If and whenever an NGO obtains any funds from any quarters, national or international, according to this bill, the NGO must not only disclose its source(s) of income but must render an account (a financial statement of its expenses, subject to periodic audit by the Federal Government). In default of this provision, the defaulter(s) will be liable to imprisonment for up to 18 months. Imagine the les Medicins Sans Frontieres (MSF) (Doctors without Borders), a non-governmental organisation, advancing the cause of humanity and best known in war-torn regions and in developing countries afflicted by endemic diseases, being required by the French government to show the sources of their income and the use thereof or creating a commission and a board to supervise their activities! The NGOs in Nigeria are to this country what the MSF is to the international community.
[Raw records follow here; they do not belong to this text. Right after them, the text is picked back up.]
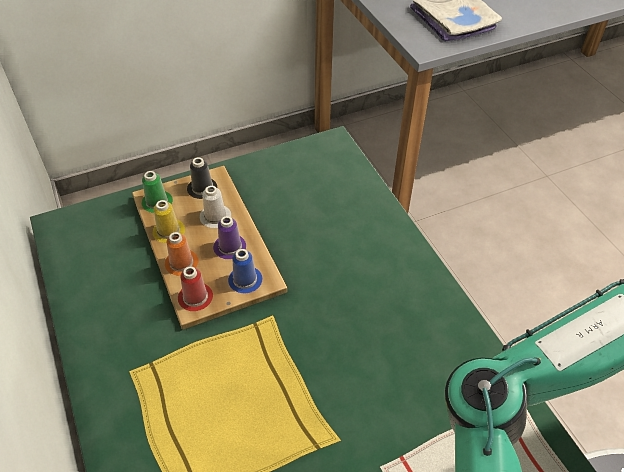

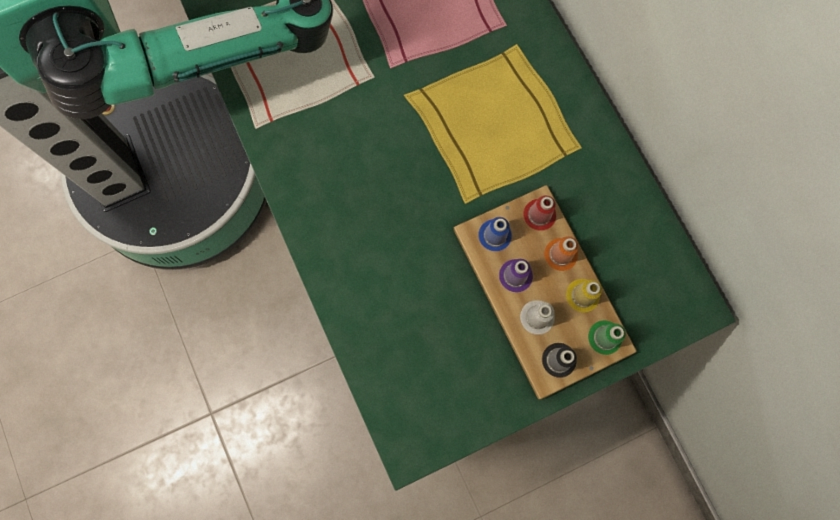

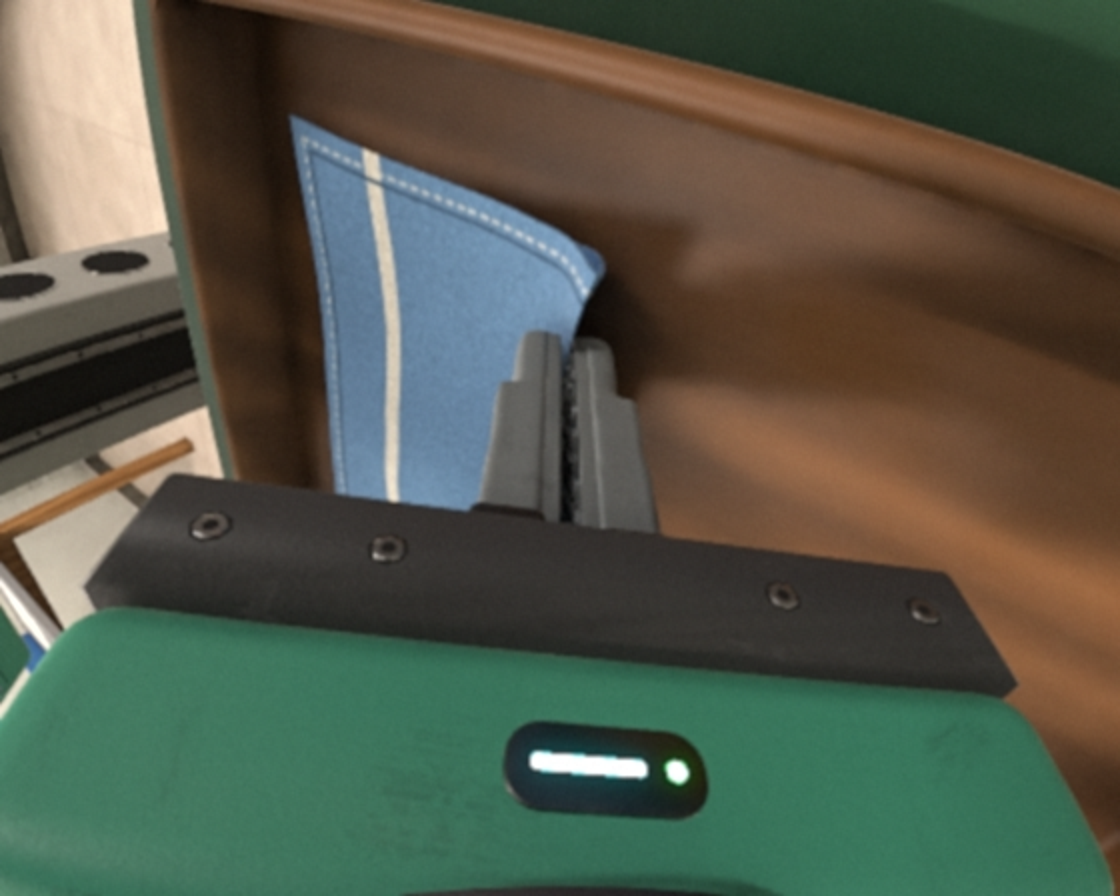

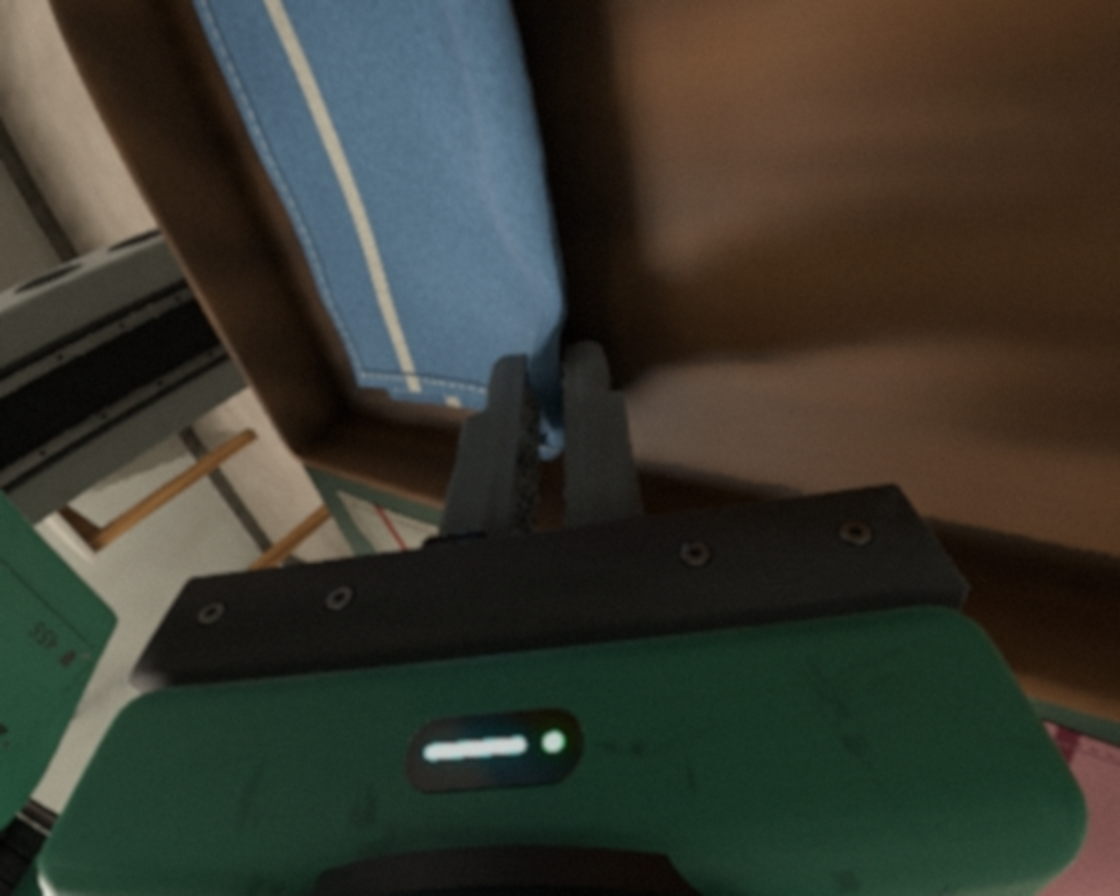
Since churches are categorised as NGOs or civil society organisations, the NGO Regulatory Bill is patently a political subterfuge to bring Christianity under government control with a grand design to arrest its growth and expansion by supervising and monitoring its operations as well as superintending the activities of its clerics; yet steering clear of religion and religious matters by a government, any government, is the beginning of wisdom. That was the gravamen of the very First Amendment of the U.S. Constitution in 1791, when the U.S. government distanced itself from all religious matters. In the language of the First Amendment, “Congress shall make no law respecting an establishment of religion, or prohibiting the free exercise thereof; or abridging the freedom of speech, or of the press; or the right of the people peaceably to assemble, and to petition the government for a redress of grievances.”

The Constitution of the Federal Republic of Nigeria, 1999 (as amended), though an amalgam of irreconcilable inconsistencies, enshrines secularity in its Section 10 and the fundamental freedoms of worship, speech and association in its Chapter Four. Similar and identical provisions can be found in the United Nations’ Universal Declaration of Human Rights (1948), in the African Charter on Human and Peoples’ Rights (domesticated as Cap. 10, LFN. 1990) and in several Treaties and Conventions to which Nigeria is signatory

The NGO Regulatory Bill must NEVER become law.